Flesch made sure he kept his ball in the lush grass of Muirfield Village, playing his best golf of the year to reach 6 under through 17 holes when the first round was suspended because of storms in the area.
Sean O'Hair made double bogey from a bunker on No. 3, then responded with four birdies on his next six holes. He saved par the next time he was in the sand, birdied the 18th and finished 5-under 67.
A large group at 69 included Masters champion Phil Mickelson, Davis Love, Fred Couples and Nick Price, most of whom had one thing in common - they could do without the furrows left behind by the gap-tooth rakes being used as an experiment this week.
"I don't like it at all," Price said. "It's a bit of pot luck, to be honest. You can get in there and have a perfect lie when it lands on top of a groove, then you can have another one that goes in the trough, and you've got no chance."

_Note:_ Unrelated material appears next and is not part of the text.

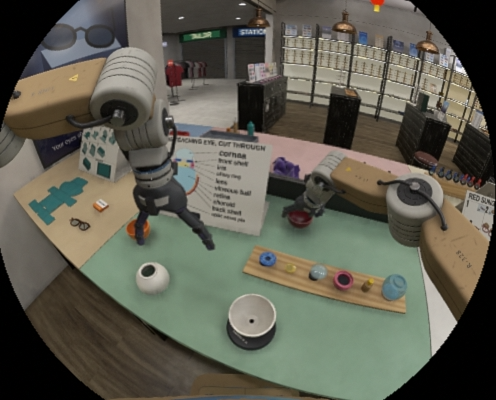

Love didn't bother stopping to talk, perhaps because he would have said something that offended tournament host Jack Nicklaus, who is not playing the Memorial for the first time in its 31-year history.
It was Nicklaus who decided late last week to snap off every other tine on the bunker rakes "to equalize the game" for shorter hitters.

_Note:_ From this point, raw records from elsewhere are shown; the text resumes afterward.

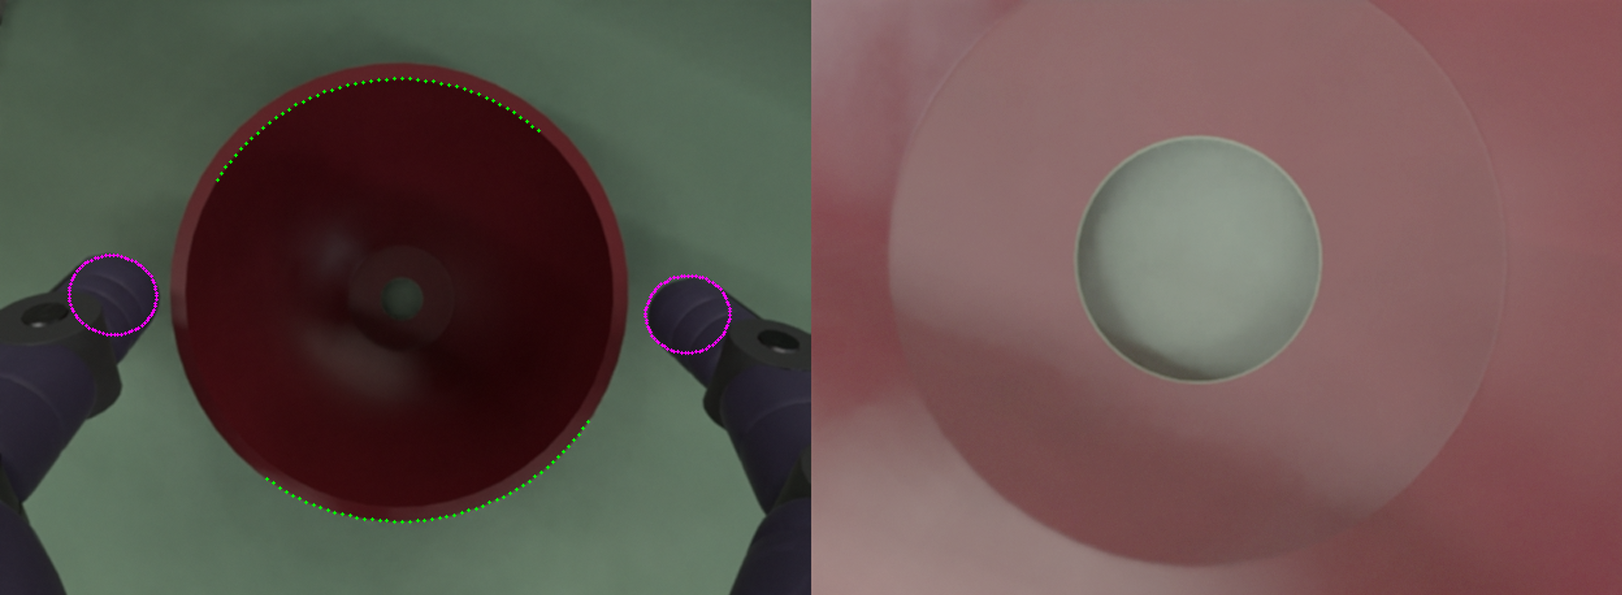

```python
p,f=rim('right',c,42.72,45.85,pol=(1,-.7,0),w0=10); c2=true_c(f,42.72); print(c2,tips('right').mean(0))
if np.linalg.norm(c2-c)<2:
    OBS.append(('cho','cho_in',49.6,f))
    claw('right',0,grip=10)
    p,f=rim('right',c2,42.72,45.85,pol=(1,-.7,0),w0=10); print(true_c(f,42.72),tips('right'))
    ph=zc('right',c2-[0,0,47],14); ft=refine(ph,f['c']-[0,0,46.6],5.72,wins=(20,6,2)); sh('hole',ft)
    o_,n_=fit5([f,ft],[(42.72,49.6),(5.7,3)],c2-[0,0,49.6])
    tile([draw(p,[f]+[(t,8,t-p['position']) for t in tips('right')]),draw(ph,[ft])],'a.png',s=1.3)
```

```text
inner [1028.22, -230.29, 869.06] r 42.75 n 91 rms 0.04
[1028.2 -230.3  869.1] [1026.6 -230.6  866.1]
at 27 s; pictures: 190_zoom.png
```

PGA Tour rules official Slugger White said the only mistake might have been failing to alert the players ahead of time. And he stressed this was only a test, not a policy.
"Everyone is a little bit stubborn when it comes to change," he said. "We'll see how this plays out."
Mickelson, the most pragmatic of the bunch, was tied for the lead until hitting into a fairway bunker led to bogey on the 17th, and he failed to get up-and-down from short of the 18th for another bogey.
"Everybody has to play it," Mickelson said. "These bunkers are just a different variety than we're used to."
It was a different test, for sure, though the end of the round was all too familiar in a tournament where rain delays are the norm. Thirty players failed to finish their round and were to return at 8:30 a.m. Among them was big-hitting Floridian Bubba Watson, who was at 3 under after 13 holes.
Meantime, Kevin Hall's big day started a lot better than it ended. On the par-4 opening hole, the PGA Tour's first and only deaf player hit a 285-yard drive, a 185-yard approach and rolled in a 22-foot birdie putt.
It ended up being the 23-year-old former Big Ten medalist's only birdie. Six bogeys and double bogey left him at 79.
EUROPEAN TOUR:
Philip Archer missed shooting the first 59 in PGA European Tour history when a 6-foot putt lipped out on the 18th hole in the first round at the Wales Open.
Colin Montgomerie rediscovered his putting touch to break out of a slump with a 63 on the 6,743-yard, par-69 Roman Road Course in Newport.
RARICK ARRESTED:
LPGA veteran Cindy Rarick was charged with driving while intoxicated and other violations during the Corning Classic last weekend. Police said Rarick, 47, who missed the cut, was arrested in downtown Corning, N.Y., late Saturday and charged with driving while intoxicated, driving with a blood alcohol content of more than .08 percent, refusal to submit to a breath test, operating without headlights and driving without a seat belt. She was released and is scheduled to appear in Corning City Court on June 22.